En ce qui concerne le réel et l’écriture, pour ma part, malgré ce sujet d’étude c’est en allant voir des comparutions immédiates de Gilets Jaunes que j’ai pris conscience de façon assez spectaculaire du rôle de l’écrit pour prendre conscience que ce à quoi on assiste a vraiment existé. Je ne sais plus où sur ce site quelqu’un se demande ce qu’il pourrait faire pour soutenir les Gilets Jaunes. Il y a quelque chose que tout le monde peut faire : assister aux fameuses comparutions immédiates des Gilets Jaunes et aujourd’hui à leurs jugements, prendre des notes, restituer à l’écrit ces scènes où on prend en pleine gueule ce jugement de classe. Les retranscrire et les partager. Personnellement c’est là, à l’aube de mes 40 ans que j’ai violemment pris conscience que les organes de la justices étaient occupés par une bourgeoisie qui use de la lois pour nous asservir. C’est une plaie parce que ce fonctionnement est fortement implanté. J’ai assisté à cette comparution immédiate début janvier, j’ai pris des notes, le soir j’étais épuisée. J’ai dormi (moment le plus passionnant) et j’ai tour retranscrit au propre le lendemain. Et en restituant précisément toutes les paroles j’ai pris conscience que si je n’avais pas fait ça je n’aurais pas retenu précisément tout ce « spectacle » tant ce qui a été dit était choquant et incroyable.
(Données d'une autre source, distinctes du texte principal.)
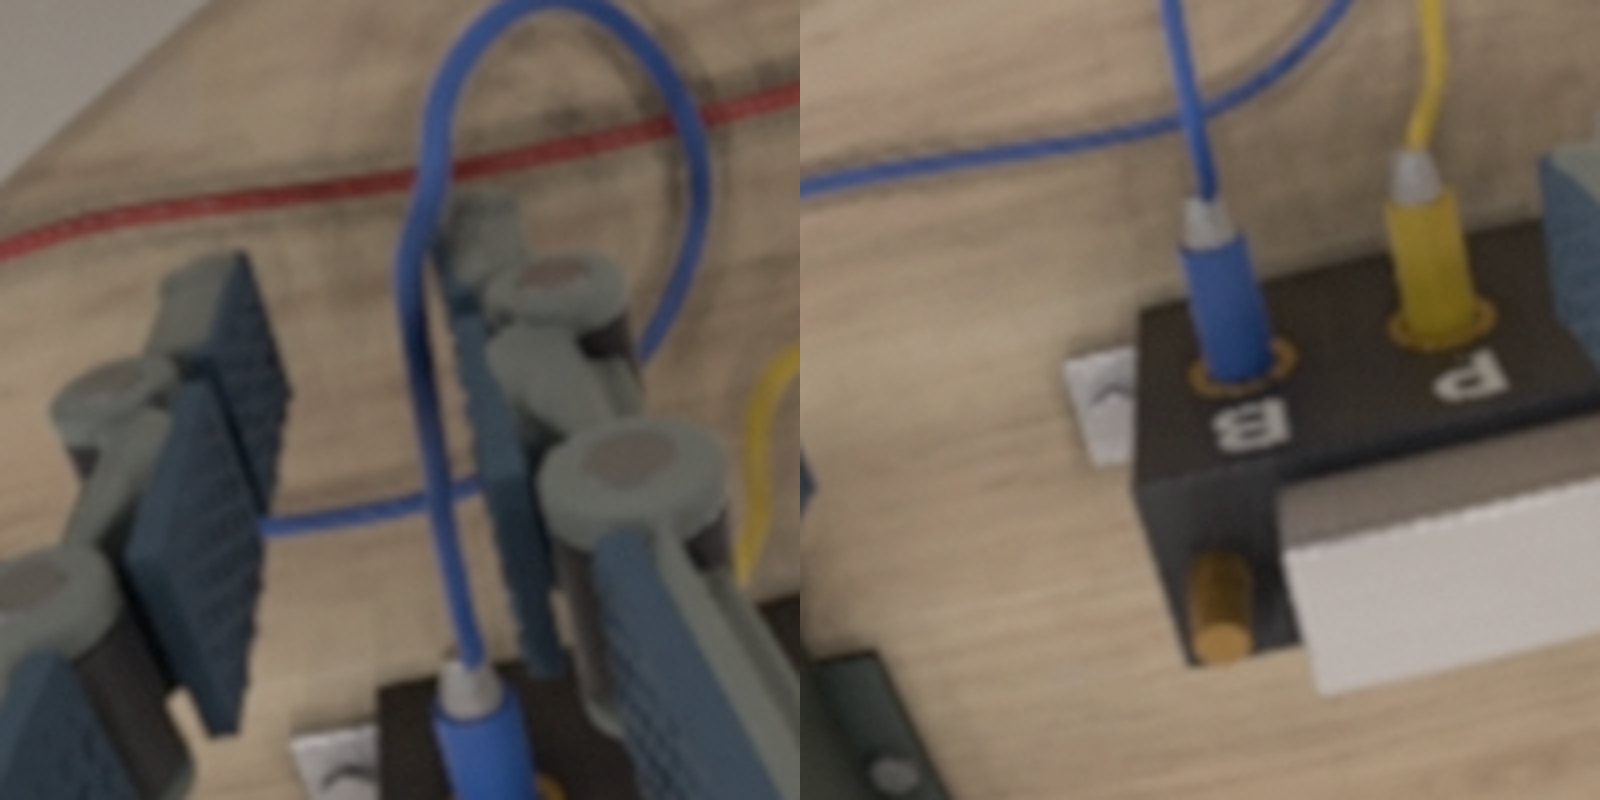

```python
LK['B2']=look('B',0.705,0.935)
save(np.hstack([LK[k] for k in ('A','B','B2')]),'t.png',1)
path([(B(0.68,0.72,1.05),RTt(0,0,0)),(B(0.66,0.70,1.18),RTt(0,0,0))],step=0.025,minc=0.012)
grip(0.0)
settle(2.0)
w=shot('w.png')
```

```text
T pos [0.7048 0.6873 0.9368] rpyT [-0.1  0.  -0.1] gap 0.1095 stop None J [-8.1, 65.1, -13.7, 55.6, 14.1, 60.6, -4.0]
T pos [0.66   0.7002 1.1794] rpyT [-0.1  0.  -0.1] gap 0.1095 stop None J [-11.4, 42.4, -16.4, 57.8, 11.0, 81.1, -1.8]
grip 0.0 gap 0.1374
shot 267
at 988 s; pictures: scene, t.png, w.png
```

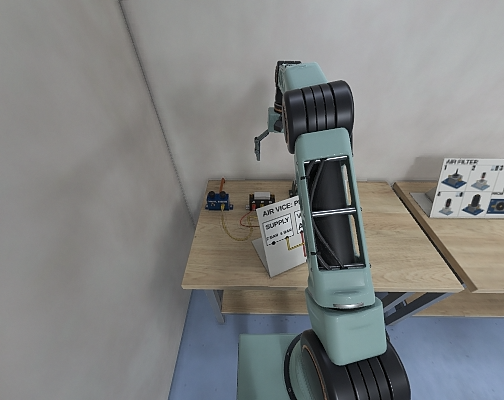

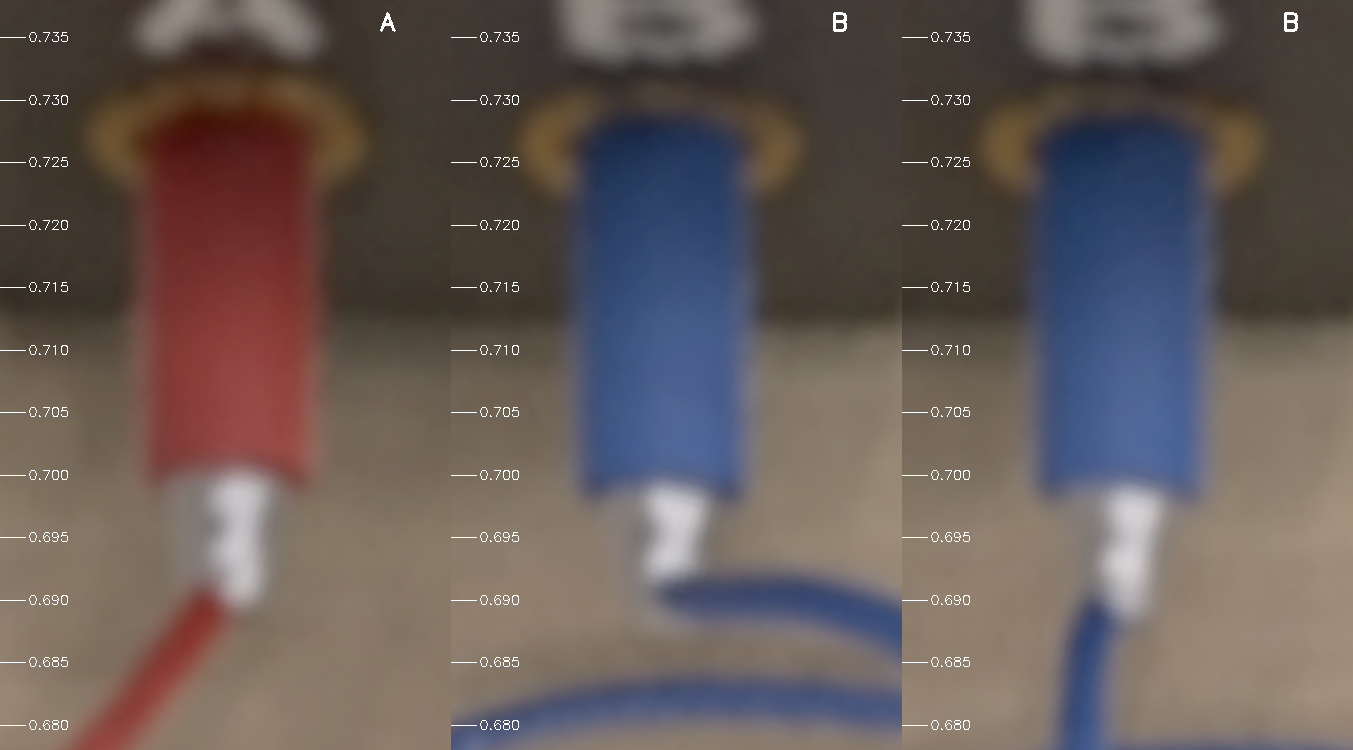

On « sait » que l’état fonctionne comme ça mais quand on le voit et qu’on l’écrit ça change beaucoup de choses. Mis noir sur blanc ça m’a permis de l’incruster dans le réel et de prendre conscience après coup que tout ça avait vraiment eu lieu et existait vraiment.
Bref.
Comment travaillais-tu en tant que critique (l’entretien sur ce sujet n’est plus disponible). Pour moi restituer ce que fait un cinéaste et son équipe nécessite du temps et j’ai l’impression que le critique n’en a que très peu.
Un certain nombre de réalisateurs ou d’acteurs appellent la rédaction des magazines de cinéma, lorsqu’une critique leur déplaît : mythe ou réalité ? Je me posais la question. J’ai entendu quelques témoignages, j’avais vu un reportage sur Claude Berri, un jour, qui appelait directement une rédaction pour gueuler. Mais je ne saurais pas quantifier en pourcentages. Comment évaluer la pression ? Comment se manifeste-t-elle ?
en l’occurrence Berri apelle Libé, pa content de leur assassinat d’Uranus
ça arrive, je pense, mais la vérité courante est évidemment plus subtile, le tenage par les couilles plus retors (je veux bien t’avoir un entretien avec l’acteur, mais on est d’accord que tu défends le film ; ce genre là)
@François Bégaudeau: oui, je le voyais grosso modo comme ça.